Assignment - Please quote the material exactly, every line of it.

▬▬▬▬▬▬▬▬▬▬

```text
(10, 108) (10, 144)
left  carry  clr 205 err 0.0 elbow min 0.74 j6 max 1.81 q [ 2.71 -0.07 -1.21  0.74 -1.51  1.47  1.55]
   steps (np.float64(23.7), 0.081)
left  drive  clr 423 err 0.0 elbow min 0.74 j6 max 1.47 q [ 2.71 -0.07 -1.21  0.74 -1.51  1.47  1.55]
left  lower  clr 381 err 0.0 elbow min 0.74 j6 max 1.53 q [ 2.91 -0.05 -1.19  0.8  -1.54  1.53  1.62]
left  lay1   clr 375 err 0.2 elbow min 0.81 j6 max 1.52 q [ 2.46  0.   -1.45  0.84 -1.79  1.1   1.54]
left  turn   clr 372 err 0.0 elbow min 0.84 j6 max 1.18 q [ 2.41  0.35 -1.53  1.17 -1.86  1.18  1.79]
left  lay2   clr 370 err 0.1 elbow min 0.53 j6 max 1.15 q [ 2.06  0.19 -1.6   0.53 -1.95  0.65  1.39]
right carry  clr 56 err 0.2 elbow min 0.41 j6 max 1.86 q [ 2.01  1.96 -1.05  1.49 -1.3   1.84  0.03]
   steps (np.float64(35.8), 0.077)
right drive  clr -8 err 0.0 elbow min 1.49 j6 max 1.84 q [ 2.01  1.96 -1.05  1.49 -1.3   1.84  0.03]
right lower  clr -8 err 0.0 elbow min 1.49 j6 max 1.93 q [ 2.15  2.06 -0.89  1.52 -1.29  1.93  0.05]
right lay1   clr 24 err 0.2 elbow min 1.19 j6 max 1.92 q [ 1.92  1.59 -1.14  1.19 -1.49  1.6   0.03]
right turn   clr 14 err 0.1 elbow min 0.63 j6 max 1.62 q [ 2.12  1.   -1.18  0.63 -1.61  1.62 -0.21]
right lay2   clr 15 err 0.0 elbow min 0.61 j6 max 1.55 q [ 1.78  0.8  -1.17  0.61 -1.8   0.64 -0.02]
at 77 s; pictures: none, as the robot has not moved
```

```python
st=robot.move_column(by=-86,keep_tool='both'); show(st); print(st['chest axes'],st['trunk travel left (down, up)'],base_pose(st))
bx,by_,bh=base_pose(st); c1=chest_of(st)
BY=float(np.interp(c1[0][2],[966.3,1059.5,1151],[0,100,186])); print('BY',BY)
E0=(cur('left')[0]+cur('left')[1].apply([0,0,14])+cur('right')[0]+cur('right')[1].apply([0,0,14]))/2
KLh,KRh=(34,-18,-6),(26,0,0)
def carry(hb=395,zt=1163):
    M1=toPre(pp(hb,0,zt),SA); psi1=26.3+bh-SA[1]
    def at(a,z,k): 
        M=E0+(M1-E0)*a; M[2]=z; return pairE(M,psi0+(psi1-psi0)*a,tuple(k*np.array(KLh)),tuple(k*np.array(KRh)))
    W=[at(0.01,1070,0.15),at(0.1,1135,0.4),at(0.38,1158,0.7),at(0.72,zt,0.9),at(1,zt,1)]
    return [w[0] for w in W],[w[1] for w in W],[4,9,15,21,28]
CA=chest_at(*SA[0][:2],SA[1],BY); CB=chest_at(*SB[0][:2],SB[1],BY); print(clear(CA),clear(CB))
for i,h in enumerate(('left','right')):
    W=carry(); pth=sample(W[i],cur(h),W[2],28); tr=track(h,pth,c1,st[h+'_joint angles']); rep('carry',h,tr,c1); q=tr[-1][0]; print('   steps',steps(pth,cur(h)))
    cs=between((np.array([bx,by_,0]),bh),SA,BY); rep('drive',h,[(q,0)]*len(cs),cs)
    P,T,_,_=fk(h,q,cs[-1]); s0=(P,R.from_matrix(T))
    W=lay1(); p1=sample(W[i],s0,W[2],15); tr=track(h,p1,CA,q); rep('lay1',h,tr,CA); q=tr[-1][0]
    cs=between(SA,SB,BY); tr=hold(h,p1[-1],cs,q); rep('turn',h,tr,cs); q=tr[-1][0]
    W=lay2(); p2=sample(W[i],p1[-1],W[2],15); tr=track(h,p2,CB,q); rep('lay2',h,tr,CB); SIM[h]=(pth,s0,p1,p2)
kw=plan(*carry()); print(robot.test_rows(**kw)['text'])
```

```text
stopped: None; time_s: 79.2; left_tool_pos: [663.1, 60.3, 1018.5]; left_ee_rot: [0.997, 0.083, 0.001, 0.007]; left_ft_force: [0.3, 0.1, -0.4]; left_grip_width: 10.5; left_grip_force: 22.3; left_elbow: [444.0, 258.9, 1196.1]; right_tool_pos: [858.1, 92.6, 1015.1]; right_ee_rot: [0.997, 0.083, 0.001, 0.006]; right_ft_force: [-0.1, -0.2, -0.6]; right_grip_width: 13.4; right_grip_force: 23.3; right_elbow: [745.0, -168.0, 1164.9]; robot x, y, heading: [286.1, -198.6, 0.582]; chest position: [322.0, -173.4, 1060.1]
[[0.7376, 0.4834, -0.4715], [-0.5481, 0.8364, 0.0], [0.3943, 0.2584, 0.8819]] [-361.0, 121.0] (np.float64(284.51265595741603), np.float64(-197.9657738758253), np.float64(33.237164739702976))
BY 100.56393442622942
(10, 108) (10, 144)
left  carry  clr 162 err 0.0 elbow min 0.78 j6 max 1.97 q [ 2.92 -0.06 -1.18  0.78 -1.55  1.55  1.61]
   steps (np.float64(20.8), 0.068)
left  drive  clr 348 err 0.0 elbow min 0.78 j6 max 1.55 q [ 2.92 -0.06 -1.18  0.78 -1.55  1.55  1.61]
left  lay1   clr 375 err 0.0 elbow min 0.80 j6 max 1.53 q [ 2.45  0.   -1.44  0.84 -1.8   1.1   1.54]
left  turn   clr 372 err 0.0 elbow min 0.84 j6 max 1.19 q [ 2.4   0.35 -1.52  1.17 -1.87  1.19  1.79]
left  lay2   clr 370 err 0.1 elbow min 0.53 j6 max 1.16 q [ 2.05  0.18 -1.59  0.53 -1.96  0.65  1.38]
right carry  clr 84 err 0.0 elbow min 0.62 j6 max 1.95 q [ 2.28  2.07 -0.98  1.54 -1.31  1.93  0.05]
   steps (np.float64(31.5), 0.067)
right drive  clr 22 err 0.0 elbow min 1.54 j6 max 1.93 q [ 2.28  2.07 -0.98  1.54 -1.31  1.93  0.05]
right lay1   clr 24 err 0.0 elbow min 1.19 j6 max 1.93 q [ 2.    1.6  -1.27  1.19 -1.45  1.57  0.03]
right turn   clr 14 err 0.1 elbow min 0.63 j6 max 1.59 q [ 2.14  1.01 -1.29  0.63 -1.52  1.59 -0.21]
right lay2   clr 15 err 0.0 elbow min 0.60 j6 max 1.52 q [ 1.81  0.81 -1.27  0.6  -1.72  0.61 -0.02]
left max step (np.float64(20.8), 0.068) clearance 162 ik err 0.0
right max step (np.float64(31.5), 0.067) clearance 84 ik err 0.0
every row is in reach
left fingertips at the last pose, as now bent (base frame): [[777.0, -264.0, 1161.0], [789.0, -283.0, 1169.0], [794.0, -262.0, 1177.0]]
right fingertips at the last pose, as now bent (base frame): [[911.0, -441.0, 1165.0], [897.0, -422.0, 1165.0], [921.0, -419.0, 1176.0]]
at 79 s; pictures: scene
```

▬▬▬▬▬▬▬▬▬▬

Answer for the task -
```text
(10, 108) (10, 144)
left  carry  clr 205 err 0.0 elbow min 0.74 j6 max 1.81 q [ 2.71 -0.07 -1.21  0.74 -1.51  1.47  1.55]
   steps (np.float64(23.7), 0.081)
left  drive  clr 423 err 0.0 elbow min 0.74 j6 max 1.47 q [ 2.71 -0.07 -1.21  0.74 -1.51  1.47  1.55]
left  lower  clr 381 err 0.0 elbow min 0.74 j6 max 1.53 q [ 2.91 -0.05 -1.19  0.8  -1.54  1.53  1.62]
left  lay1   clr 375 err 0.2 elbow min 0.81 j6 max 1.52 q [ 2.46  0.   -1.45  0.84 -1.79  1.1   1.54]
left  turn   clr 372 err 0.0 elbow min 0.84 j6 max 1.18 q [ 2.41  0.35 -1.53  1.17 -1.86  1.18  1.79]
left  lay2   clr 370 err 0.1 elbow min 0.53 j6 max 1.15 q [ 2.06  0.19 -1.6   0.53 -1.95  0.65  1.39]
right carry  clr 56 err 0.2 elbow min 0.41 j6 max 1.86 q [ 2.01  1.96 -1.05  1.49 -1.3   1.84  0.03]
   steps (np.float64(35.8), 0.077)
right drive  clr -8 err 0.0 elbow min 1.49 j6 max 1.84 q [ 2.01  1.96 -1.05  1.49 -1.3   1.84  0.03]
right lower  clr -8 err 0.0 elbow min 1.49 j6 max 1.93 q [ 2.15  2.06 -0.89  1.52 -1.29  1.93  0.05]
right lay1   clr 24 err 0.2 elbow min 1.19 j6 max 1.92 q [ 1.92  1.59 -1.14  1.19 -1.49  1.6   0.03]
right turn   clr 14 err 0.1 elbow min 0.63 j6 max 1.62 q [ 2.12  1.   -1.18  0.63 -1.61  1.62 -0.21]
right lay2   clr 15 err 0.0 elbow min 0.61 j6 max 1.55 q [ 1.78  0.8  -1.17  0.61 -1.8   0.64 -0.02]
at 77 s; pictures: none, as the robot has not moved
```

```python
st=robot.move_column(by=-86,keep_tool='both'); show(st); print(st['chest axes'],st['trunk travel left (down, up)'],base_pose(st))
bx,by_,bh=base_pose(st); c1=chest_of(st)
BY=float(np.interp(c1[0][2],[966.3,1059.5,1151],[0,100,186])); print('BY',BY)
E0=(cur('left')[0]+cur('left')[1].apply([0,0,14])+cur('right')[0]+cur('right')[1].apply([0,0,14]))/2
KLh,KRh=(34,-18,-6),(26,0,0)
def carry(hb=395,zt=1163):
    M1=toPre(pp(hb,0,zt),SA); psi1=26.3+bh-SA[1]
    def at(a,z,k): 
        M=E0+(M1-E0)*a; M[2]=z; return pairE(M,psi0+(psi1-psi0)*a,tuple(k*np.array(KLh)),tuple(k*np.array(KRh)))
    W=[at(0.01,1070,0.15),at(0.1,1135,0.4),at(0.38,1158,0.7),at(0.72,zt,0.9),at(1,zt,1)]
    return [w[0] for w in W],[w[1] for w in W],[4,9,15,21,28]
CA=chest_at(*SA[0][:2],SA[1],BY); CB=chest_at(*SB[0][:2],SB[1],BY); print(clear(CA),clear(CB))
for i,h in enumerate(('left','right')):
    W=carry(); pth=sample(W[i],cur(h),W[2],28); tr=track(h,pth,c1,st[h+'_joint angles']); rep('carry',h,tr,c1); q=tr[-1][0]; print('   steps',steps(pth,cur(h)))
    cs=between((np.array([bx,by_,0]),bh),SA,BY); rep('drive',h,[(q,0)]*len(cs),cs)
    P,T,_,_=fk(h,q,cs[-1]); s0=(P,R.from_matrix(T))
    W=lay1(); p1=sample(W[i],s0,W[2],15); tr=track(h,p1,CA,q); rep('lay1',h,tr,CA); q=tr[-1][0]
    cs=between(SA,SB,BY); tr=hold(h,p1[-1],cs,q); rep('turn',h,tr,cs); q=tr[-1][0]
    W=lay2(); p2=sample(W[i],p1[-1],W[2],15); tr=track(h,p2,CB,q); rep('lay2',h,tr,CB); SIM[h]=(pth,s0,p1,p2)
kw=plan(*carry()); print(robot.test_rows(**kw)['text'])
```

```text
stopped: None; time_s: 79.2; left_tool_pos: [663.1, 60.3, 1018.5]; left_ee_rot: [0.997, 0.083, 0.001, 0.007]; left_ft_force: [0.3, 0.1, -0.4]; left_grip_width: 10.5; left_grip_force: 22.3; left_elbow: [444.0, 258.9, 1196.1]; right_tool_pos: [858.1, 92.6, 1015.1]; right_ee_rot: [0.997, 0.083, 0.001, 0.006]; right_ft_force: [-0.1, -0.2, -0.6]; right_grip_width: 13.4; right_grip_force: 23.3; right_elbow: [745.0, -168.0, 1164.9]; robot x, y, heading: [286.1, -198.6, 0.582]; chest position: [322.0, -173.4, 1060.1]
[[0.7376, 0.4834, -0.4715], [-0.5481, 0.8364, 0.0], [0.3943, 0.2584, 0.8819]] [-361.0, 121.0] (np.float64(284.51265595741603), np.float64(-197.9657738758253), np.float64(33.237164739702976))
BY 100.56393442622942
(10, 108) (10, 144)
left  carry  clr 162 err 0.0 elbow min 0.78 j6 max 1.97 q [ 2.92 -0.06 -1.18  0.78 -1.55  1.55  1.61]
   steps (np.float64(20.8), 0.068)
left  drive  clr 348 err 0.0 elbow min 0.78 j6 max 1.55 q [ 2.92 -0.06 -1.18  0.78 -1.55  1.55  1.61]
left  lay1   clr 375 err 0.0 elbow min 0.80 j6 max 1.53 q [ 2.45  0.   -1.44  0.84 -1.8   1.1   1.54]
left  turn   clr 372 err 0.0 elbow min 0.84 j6 max 1.19 q [ 2.4   0.35 -1.52  1.17 -1.87  1.19  1.79]
left  lay2   clr 370 err 0.1 elbow min 0.53 j6 max 1.16 q [ 2.05  0.18 -1.59  0.53 -1.96  0.65  1.38]
right carry  clr 84 err 0.0 elbow min 0.62 j6 max 1.95 q [ 2.28  2.07 -0.98  1.54 -1.31  1.93  0.05]
   steps (np.float64(31.5), 0.067)
right drive  clr 22 err 0.0 elbow min 1.54 j6 max 1.93 q [ 2.28  2.07 -0.98  1.54 -1.31  1.93  0.05]
right lay1   clr 24 err 0.0 elbow min 1.19 j6 max 1.93 q [ 2.    1.6  -1.27  1.19 -1.45  1.57  0.03]
right turn   clr 14 err 0.1 elbow min 0.63 j6 max 1.59 q [ 2.14  1.01 -1.29  0.63 -1.52  1.59 -0.21]
right lay2   clr 15 err 0.0 elbow min 0.60 j6 max 1.52 q [ 1.81  0.81 -1.27  0.6  -1.72  0.61 -0.02]
left max step (np.float64(20.8), 0.068) clearance 162 ik err 0.0
right max step (np.float64(31.5), 0.067) clearance 84 ik err 0.0
every row is in reach
left fingertips at the last pose, as now bent (base frame): [[777.0, -264.0, 1161.0], [789.0, -283.0, 1169.0], [794.0, -262.0, 1177.0]]
right fingertips at the last pose, as now bent (base frame): [[911.0, -441.0, 1165.0], [897.0, -422.0, 1165.0], [921.0, -419.0, 1176.0]]
at 79 s; pictures: scene
```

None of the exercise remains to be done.